The list of stress-related models that have been successfully used to establish approximate correlates of human disease is long and steadily growing. Evidence for the role of stress as (at the minimum) precipitating factor in depression and has encouraged the extensive transfer of stress paradigms into models of this disease. Posttraumatic stress disorder is another major area for the translational application of experimental stress models. Stress-based paradigms have a firm place in the arsenal of methods for realistic modeling of alcohol and drug addiction, withdrawal, and relapse. Knowledge accumulated in stress research has been implicated in models of eating disorders, aggression, and self-destructive behavior. Increasing understanding of specific stress-related consequences in vital physiological systems has opened new possibilities for the modeling of cardiovascular, gastrointestinal, and, more recently, metabolic conditions. The profound projections of stress to the regulation of the immune responsiveness and reproduction form a solid rationale for the use of stress paradigms in investigations of the pathogenesis of inflammatory/immune disorders and reproductive disturbance.

Conclusions: the perfect model

Under laboratory conditions, stress can be readily emulated through numerous modalities. Nevertheless, stress modeling is associated with considerable problems casting doubts on the quality of results and the validity of conclusions.

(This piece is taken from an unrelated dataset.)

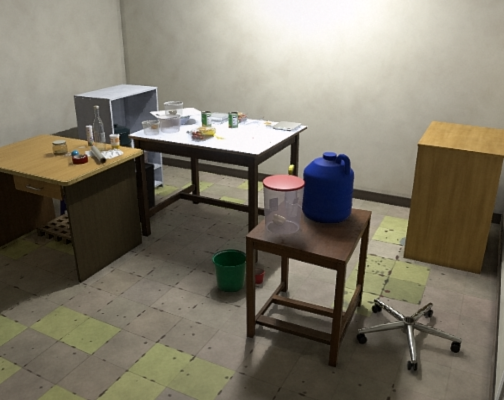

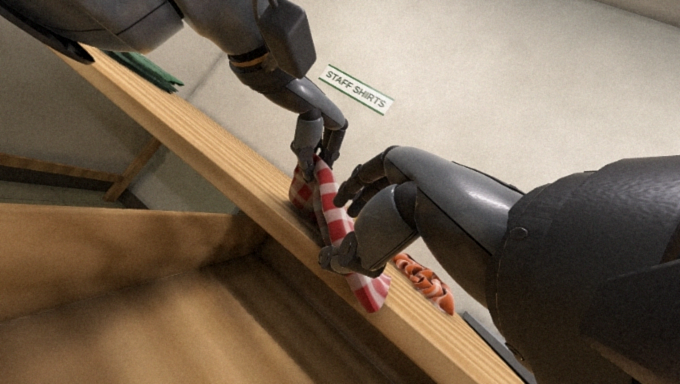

Several essential features of allostatic responses, such as variable amplitude, sensitization, and habituation, and complex interactions between their mechanisms preclude the existence of perfect models. Besides adherence to general precautions that guarantee the reproducibility of experimental data (eg, animal strain, sex, age, source, ambient conditions, staff skills, etc), preemptive consideration of certain issues may improve the design and performance of animal models of stress. What is the temporal profile of the selected outcome? Is the stressor capable of eliciting coincident changes in several systems? Are there confounding interactions between simultaneously activated responses? Can effects be obscured by physiological oscillations of the baseline of the selected parameter? Are the responses of interest subject to rapidly evolving habituation or cross-sensitization? What are the physiological limits of the system used for response monitoring? This catalogue can be extended depending on the experimental objective and investigator's concerns.

Research areas with a long and successful history, such as the biology of stress, persuade scientists to rely unreservedly on the validity and reliability of frequently used “hallmark” techniques and experimental models. One of our intentions was to underline that the complexity of the stress response may produce variable outcomes, even in models that have been established for decades. Thus, adherence to the rule Sapiens nihil affirmat quod non probat may prove more useful than recommendations in favor of, or dissuasion from, the use of specific models and end points.